Grizzlies Celebrate Two Decades of Baseball in Fresno
May 23, 2017 11:00AM
● By Kimberly Horg
Rip Roarin' Good Time
Story by Kimberly Horg
Photos courtesy of Fresno Grizzlies
For 20 years, the Fresno Grizzlies have been playing Triple-A, Pacific Coast League baseball. In 1998, when the former Phoenix Firebirds franchise relocated to the Central Valley, the Grizzlies arrived on the scene. This marked the return of professional baseball to the Valley after a 10-year absence.
For the team’s first four seasons, it played at Pete Beiden Field on Fresno State University’s campus. And in the 2002 season, it moved into what was then known as Grizzlies Stadium, now called Chukchansi Park.

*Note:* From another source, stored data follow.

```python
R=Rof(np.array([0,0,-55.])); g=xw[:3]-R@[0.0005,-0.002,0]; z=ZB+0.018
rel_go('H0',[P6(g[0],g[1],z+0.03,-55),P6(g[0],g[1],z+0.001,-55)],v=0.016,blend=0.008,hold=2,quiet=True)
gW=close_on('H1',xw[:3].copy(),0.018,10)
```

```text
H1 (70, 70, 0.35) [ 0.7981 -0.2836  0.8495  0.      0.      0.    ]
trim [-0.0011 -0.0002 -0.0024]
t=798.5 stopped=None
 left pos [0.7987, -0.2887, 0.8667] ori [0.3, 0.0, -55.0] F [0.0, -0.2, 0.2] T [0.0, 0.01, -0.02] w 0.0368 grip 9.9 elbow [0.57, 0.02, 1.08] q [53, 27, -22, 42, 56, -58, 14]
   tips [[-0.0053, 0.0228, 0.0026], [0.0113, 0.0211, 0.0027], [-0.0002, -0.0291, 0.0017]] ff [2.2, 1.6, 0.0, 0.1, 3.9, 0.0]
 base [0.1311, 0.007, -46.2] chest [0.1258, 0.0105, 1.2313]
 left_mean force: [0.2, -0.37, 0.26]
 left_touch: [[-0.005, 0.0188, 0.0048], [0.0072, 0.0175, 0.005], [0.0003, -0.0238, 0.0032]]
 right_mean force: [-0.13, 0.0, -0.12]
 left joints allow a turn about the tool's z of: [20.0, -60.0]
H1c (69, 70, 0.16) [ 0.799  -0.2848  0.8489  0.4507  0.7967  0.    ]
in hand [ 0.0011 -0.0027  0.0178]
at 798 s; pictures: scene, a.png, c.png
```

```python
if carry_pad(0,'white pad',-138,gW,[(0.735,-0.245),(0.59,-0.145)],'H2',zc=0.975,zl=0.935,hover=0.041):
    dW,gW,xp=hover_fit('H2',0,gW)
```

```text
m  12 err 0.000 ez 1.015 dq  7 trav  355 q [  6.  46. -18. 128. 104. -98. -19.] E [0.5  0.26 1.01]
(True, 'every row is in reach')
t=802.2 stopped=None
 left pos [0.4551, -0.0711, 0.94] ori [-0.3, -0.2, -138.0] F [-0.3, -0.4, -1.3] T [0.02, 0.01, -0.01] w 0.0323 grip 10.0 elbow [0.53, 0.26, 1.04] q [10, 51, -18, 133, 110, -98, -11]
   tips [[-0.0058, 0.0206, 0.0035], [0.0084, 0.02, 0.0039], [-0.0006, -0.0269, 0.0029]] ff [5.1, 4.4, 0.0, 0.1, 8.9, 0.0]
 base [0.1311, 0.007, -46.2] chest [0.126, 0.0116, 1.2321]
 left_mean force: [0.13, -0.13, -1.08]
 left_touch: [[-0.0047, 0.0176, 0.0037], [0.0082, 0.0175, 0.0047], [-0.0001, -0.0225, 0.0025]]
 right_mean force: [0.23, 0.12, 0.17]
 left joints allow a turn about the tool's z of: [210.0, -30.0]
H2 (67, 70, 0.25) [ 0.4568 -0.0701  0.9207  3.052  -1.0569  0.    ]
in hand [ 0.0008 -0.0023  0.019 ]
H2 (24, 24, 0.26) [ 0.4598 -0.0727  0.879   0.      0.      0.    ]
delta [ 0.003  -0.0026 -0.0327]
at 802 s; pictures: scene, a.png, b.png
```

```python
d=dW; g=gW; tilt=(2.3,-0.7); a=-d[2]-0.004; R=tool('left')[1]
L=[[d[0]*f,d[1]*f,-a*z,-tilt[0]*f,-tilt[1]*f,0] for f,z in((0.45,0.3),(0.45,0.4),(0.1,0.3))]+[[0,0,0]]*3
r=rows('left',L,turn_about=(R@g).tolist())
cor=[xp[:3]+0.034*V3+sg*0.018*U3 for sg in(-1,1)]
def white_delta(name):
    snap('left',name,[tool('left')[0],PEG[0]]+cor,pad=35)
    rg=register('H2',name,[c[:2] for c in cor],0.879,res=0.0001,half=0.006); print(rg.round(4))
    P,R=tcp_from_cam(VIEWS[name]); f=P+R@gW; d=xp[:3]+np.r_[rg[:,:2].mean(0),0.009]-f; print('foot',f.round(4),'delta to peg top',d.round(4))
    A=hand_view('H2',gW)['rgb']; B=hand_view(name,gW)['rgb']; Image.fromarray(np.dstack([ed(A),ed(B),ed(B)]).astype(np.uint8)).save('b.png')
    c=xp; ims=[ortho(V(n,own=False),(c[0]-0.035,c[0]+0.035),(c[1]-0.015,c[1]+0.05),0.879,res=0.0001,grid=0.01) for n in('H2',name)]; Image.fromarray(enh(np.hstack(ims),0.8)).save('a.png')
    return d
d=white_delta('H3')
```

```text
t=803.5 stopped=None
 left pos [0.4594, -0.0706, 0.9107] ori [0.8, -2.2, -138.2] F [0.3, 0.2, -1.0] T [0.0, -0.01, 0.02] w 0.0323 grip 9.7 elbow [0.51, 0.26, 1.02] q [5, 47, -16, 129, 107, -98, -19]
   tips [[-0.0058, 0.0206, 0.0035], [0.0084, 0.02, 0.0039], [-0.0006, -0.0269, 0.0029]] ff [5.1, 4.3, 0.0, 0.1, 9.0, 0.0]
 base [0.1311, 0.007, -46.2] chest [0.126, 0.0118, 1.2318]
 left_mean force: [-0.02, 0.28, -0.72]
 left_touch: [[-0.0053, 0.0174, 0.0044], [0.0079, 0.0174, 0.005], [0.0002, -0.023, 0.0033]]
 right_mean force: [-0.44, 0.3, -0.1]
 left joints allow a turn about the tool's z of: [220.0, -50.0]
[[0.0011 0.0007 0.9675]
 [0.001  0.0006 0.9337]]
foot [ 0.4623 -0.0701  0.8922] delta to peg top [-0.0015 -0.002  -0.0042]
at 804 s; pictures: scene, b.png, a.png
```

According to Paul Braverman, the Grizzlies’ media relations coordinator, pro baseball first came to Fresno in 1898 with a
team in the original California League. The team dropped out of the league following that season, but baseball returned in 1905. In 1906, the Tacoma Tigers of the Pacific Coast League moved to Fresno, playing as the Fresno Raisin Eaters for one season before relocating to Sacramento for 1907. In the intervening years before the arrival of the Grizzlies, Fresno fielded teams in the California State League in 1910 and 1913, and in the current California League from 1941 through 1988, including the Fresno Cardinals (1941-1956), Fresno Sun Sox (1957), Fresno Giants (1958-1987) and Fresno Suns (1988).
“This is an entertainment venue not every town has, which raises the profile of the city and keeps Fresno on the map,” he says.
When the stadium opened, Fresno was one of the biggest cities to not have a team of its own, he says. The Grizzlies brand has grown among Fresno residents.“There is a lot of civic pride,” Braverman says.
The Grizzlies are not only a high-level sports team that offers family-friendly entertainment, but it also brings people downtown. The team plays at the 12,500 seat Chukchansi Park, a downtown centerpiece.
Average attendance is about 5,800 to 6,500 a game, but the two biggest events are the opening game and Taco Truck Throwdown, where it reaches full capacity. Taco night is in its seventh year, and the stadium packs in as many taco trucks as it can so fans can sample and vote for their favorite tacos. This year’s event is July 28. “Since tacos are such a Central Valley thing, this has really grown and become unique to the Valley,” Braverman says. There were 10 trucks when it first began, and now there are around 30 from Fresno and neighboring towns.
The Grizzlies have 71 home games from April to September, and they have had back-to-back winning seasons. In their first season as an Astros affiliate in 2015, the Grizzlies captured their first Pacific Coast League and Triple-A national championships.
Although season ticket holders make up the base of the fans, the Grizzlies build a crowd with individual tickets. Braverman says. Promotions like taco truck night bring in young and old alike.
“It is a full-scale experience 20 years into it,” he says. “Even if someone isn’t a hardcore fan, people come out and experience it for themselves and become a new fan. They see the mascot doing relay races with kids or the team wearing Ninja Turtle jerseys and having a sense of humor about it.”
This year’s commemorative jerseys also include uniforms that will be worn June 1 to honor the Beatles’ classic “Sgt. Pepper’s Lonely Hearts Club Band” album on the 40th anniversary of its release.
Most team members have been professionals for five years or longer, and will often sign autographs and interact with the public. And because it is the minor leagues, the games are affordable. Tickets start at $8.
The Grizzlies also have three bobble head series which feature four major leaguers, three all-stars and a bear which people can get free with ticket packages. This is the basis for the 20th season’s greatest players. All three bobble heads will be available only to those who purchase a seven-game mini plan.
The most sought after bobble will debut on June 24, when the Grizzlies play the Sacramento River Cats. A statue of Giants ace Madison Bumgarner, known for his pitching and larger-than-life exploits away from the diamond, is pitted against a bear in an arm-wrestling match.